Hay otro problema, del que se habla poco a mi juicio, y que es el de la recolocación política. Cuando un político es desplazado de su puesto, en una autonomía, es recolocado en otro puesto, de la administración central si se dispone del gobierno. Este tipo de prácticas genera igualmente una casta dentro de la casta: la de los favorecidos permanentemente por un puesto fijo aunque móvil. Son los que van de ayuntamiento a autonomía y de autonomía a la administración central, para volver a comenzar el ciclo si es necesario. Con esto los líderes de los partidos hacen que una parte importante de sus miembros deban sus sueldos a las personas que los nombran. La alternativa, cuando salen del poder, es la calle. Muchos no han hecho otra cosa desde su juventud y no tienen otro sitio donde ir. Son políticos que viven de su colocación y recolocación permanente. Con eso se consigue que aumente el número de puestos de designación directa, de confianza.
Todo esto se debe cambiar. Y solo va a hacerse si existe un control ciudadano independiente que haga públicos informes sobre estas cosa, al igual que existen organizaciones que hacen otros seguimientos. Si son partidistas, no servirán de nada, pues esto es una práctica habitual en todos los partidos que se agarran no solo al poder sino a los privilegios que conlleva de forma consistente.
Una clase política que hace de la política su profesión no es buena. Se va llenando con el tiempo de personas con pocas ganas de servir y muchas de prosperar.
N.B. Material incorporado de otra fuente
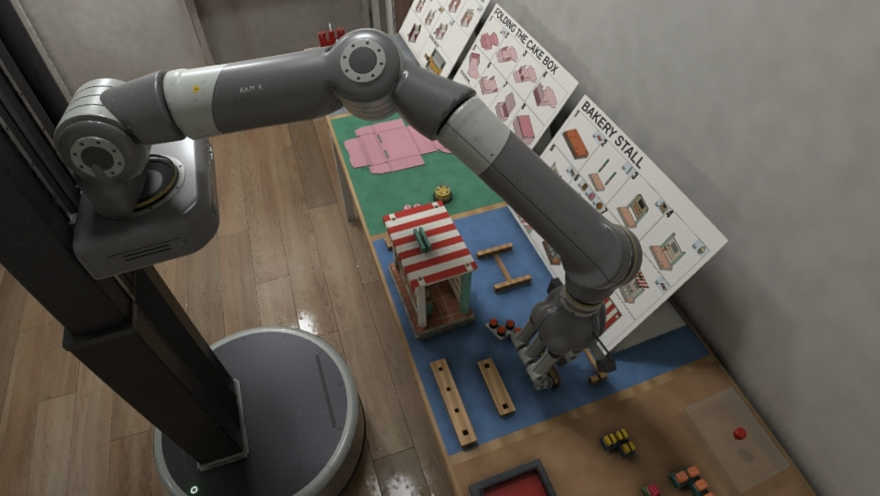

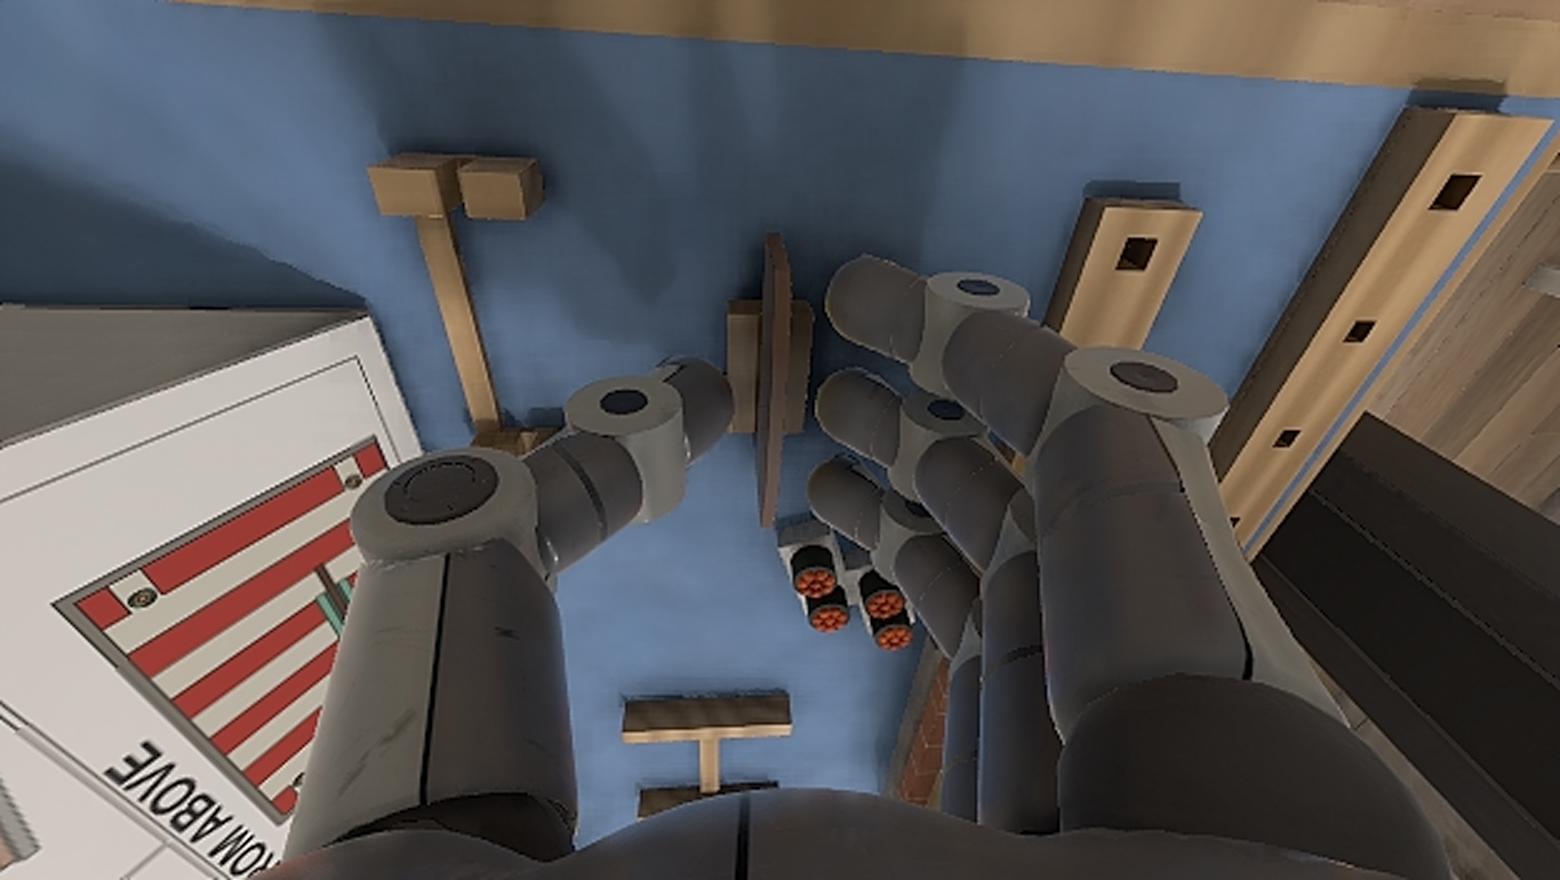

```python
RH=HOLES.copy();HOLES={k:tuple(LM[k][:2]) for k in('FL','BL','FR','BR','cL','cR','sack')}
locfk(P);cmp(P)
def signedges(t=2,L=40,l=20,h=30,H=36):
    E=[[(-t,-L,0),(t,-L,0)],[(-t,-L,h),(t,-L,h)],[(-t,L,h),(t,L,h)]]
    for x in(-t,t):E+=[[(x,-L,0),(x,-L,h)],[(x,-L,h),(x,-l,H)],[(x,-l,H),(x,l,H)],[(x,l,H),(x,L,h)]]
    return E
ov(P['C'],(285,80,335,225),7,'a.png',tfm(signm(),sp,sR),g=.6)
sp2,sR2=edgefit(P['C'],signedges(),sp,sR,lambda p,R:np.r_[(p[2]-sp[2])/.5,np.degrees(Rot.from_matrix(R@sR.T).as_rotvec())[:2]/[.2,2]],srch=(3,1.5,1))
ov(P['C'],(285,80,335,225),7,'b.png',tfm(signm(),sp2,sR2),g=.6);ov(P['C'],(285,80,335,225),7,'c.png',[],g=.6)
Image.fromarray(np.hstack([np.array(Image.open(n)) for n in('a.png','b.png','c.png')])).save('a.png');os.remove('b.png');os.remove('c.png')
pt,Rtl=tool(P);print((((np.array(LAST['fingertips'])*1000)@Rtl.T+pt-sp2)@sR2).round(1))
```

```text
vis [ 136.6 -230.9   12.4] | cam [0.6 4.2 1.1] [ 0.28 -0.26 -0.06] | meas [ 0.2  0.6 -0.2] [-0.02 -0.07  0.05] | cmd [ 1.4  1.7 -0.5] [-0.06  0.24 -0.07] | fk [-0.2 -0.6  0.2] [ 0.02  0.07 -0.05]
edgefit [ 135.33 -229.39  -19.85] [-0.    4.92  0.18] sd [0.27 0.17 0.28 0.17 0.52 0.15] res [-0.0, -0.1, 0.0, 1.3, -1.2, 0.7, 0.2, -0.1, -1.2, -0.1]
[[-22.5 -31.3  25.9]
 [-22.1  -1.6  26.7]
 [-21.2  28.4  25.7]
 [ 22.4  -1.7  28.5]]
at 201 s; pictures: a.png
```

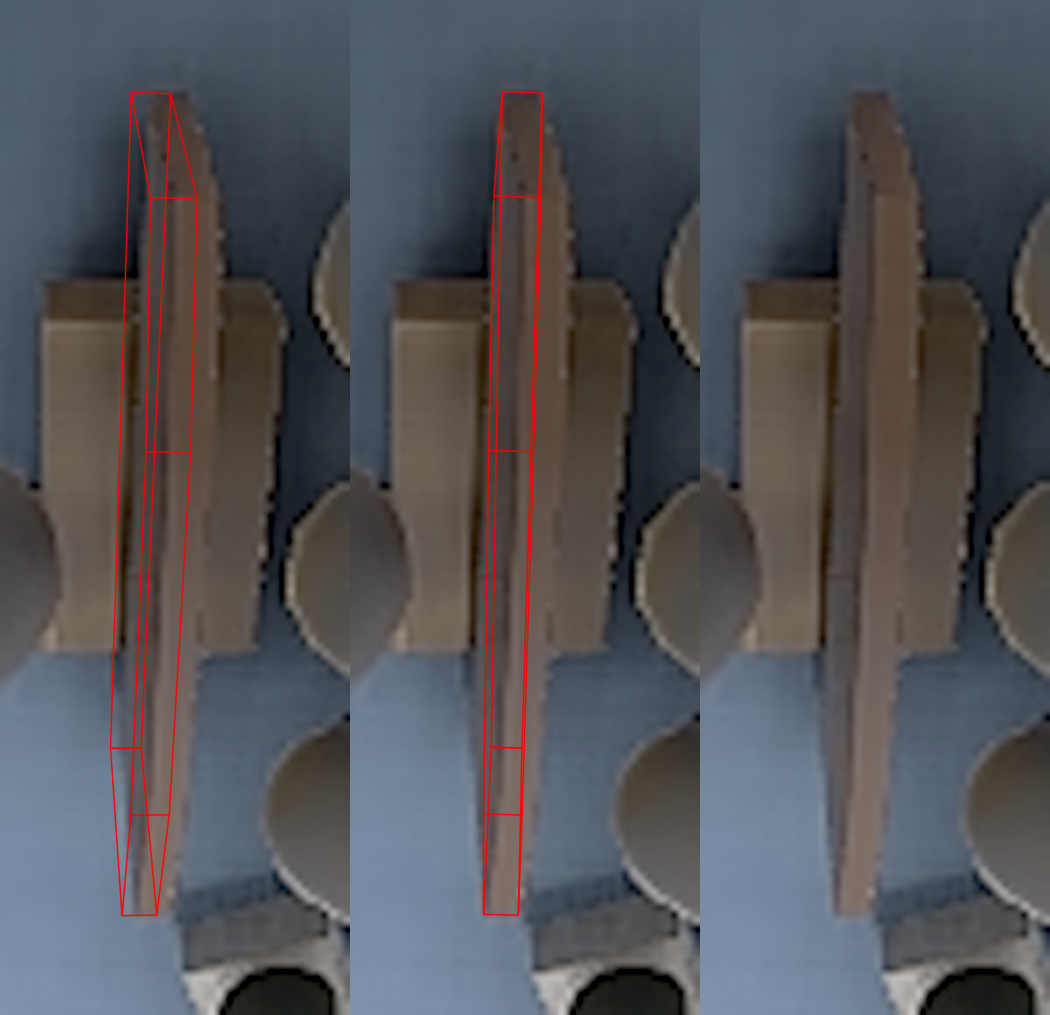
Descontentos porque no están en esas empresas que nunca aceptarían a muchos de ellos, se sienten con la capacidad, el desparpajo y, muchas veces, la obscenidad de realizar subidas de sueldos que, como estas últimas, muchos han considerado como un insulto social ante la situación crítica en que nos encontramos.
Como los argumentos dados no convencen, deberían respetar al menos la inteligencia de las personas que les concedieron la oportunidad de subirse el sueldo. Habría que fijar antes de las elecciones las subidas de los sueldos e incluirlas en los programas electorales, de esta forma, entre otras muchas cosas que nos deben ofrecer, estaría también la posibilidad de elegir a los más baratos.Nada de términos generales como "auteridad", sino un número, claro y preciso: el del aumento de los sueldos.
Otra opción, aunque esta es más complicada, sería deslocalizar nuestros parlamentos y ayuntamientos, y elegir parlamentarios, alcaldes, etc., chinos. Así la distancia geográfica no sería más que el reconocimiento de las otras distancias existentes en este momento. Total, casi todo está hecho en China.

* “Crece la indignación contra los políticos italianos” Euronews 21/07/2011 http://es.euronews.net/2011/07/21/crece-la-indignacion-contra-los-politicos-italianos/

** “La promesa de austeridad no impide que los alcaldes suban los sueldos” Público 10/07/2011 http://www.publico.es/dinero/386239/la-promesa-de-austeridad-no-impide-que-los-alcaldes-suban-los-sueldos

¿Futura corporación municipal deslocalizada de Alpedrete?